Hello class, my name is Mr. Benevides, and I’ll be substituting for Mr. Clandfield today. It seems he is recovering from a nasty champagne-on-a-concorde bug that seems to be going around.

For today’s lesson, I’d like you to close your textbooks. We are learning Six things all language teachers should know about tasks:

1. Tasks must be authentic

All right. Now, everyone please repeat after me, “Not everything you do in the classroom is a task. Not everything you do in the classroom is a task. Not everything you do in the classroom is a task.” Okay, good.

Any questions? Yes, you in the back there.
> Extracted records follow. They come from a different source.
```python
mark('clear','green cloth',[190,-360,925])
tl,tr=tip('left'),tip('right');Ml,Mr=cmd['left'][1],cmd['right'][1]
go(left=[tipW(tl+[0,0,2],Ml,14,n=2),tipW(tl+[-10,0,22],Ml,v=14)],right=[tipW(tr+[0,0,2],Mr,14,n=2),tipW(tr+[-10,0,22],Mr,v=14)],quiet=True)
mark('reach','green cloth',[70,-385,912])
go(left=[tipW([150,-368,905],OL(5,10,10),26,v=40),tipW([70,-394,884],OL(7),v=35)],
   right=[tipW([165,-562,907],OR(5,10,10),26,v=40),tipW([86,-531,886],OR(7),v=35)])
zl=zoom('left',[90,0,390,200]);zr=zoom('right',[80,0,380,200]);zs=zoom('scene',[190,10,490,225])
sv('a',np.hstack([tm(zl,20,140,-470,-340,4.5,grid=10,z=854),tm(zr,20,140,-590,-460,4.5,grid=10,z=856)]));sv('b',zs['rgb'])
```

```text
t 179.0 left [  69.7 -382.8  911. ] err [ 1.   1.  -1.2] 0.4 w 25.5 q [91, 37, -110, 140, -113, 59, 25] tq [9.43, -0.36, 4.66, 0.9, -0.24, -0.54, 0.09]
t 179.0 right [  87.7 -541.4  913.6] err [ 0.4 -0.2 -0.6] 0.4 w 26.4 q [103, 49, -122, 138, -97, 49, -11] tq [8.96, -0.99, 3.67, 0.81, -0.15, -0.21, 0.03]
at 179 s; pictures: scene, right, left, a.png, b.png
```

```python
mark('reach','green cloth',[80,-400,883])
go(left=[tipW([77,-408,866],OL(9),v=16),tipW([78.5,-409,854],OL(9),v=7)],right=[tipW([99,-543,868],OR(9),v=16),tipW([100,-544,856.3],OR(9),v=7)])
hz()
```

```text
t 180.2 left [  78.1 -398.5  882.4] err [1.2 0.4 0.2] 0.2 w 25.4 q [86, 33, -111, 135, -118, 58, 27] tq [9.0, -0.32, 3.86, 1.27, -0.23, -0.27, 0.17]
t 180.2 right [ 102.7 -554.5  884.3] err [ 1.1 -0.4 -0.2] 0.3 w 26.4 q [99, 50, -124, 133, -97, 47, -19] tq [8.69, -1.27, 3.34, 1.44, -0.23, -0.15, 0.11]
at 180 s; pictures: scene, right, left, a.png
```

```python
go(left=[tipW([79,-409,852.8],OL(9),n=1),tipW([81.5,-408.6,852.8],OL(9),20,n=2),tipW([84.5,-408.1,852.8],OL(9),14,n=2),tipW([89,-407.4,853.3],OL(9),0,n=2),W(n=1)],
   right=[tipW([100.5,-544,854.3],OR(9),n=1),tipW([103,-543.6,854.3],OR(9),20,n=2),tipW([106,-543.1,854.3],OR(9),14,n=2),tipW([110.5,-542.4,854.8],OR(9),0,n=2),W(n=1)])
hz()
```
Ah, yes—the word task does literally mean “an assigned piece of work”. Good point. But in ELT, it means a specific kind of activity which, among other criteria, is somehow connected with, or analogous to, or modeled on something that people actually do in the real world. This gives the task a more intrinsically motivating communicative aspect beyond simply the practicing of a language form for the sake of learning it.

So, let’s say, Filling in a job application is a task. Filling in the blanks on a cloze worksheet from a textbook reading is not. Got it?

Pardon me?

Hm, another good point—yes, any classroom task will always be somewhat inauthentic (or even contrived if you prefer) by the simple virtue of it being performed in a classroom context. But look, there are degrees of authenticity, and perhaps we can agree that the more authentic, the better. It’s true, asking your students to imagine that they are castaways on a desert island who must Look at the map and discuss the best location to build a shelter may not seem especially realistic, but it does have a connection with the kinds of things we can easily imagine happening in the real world.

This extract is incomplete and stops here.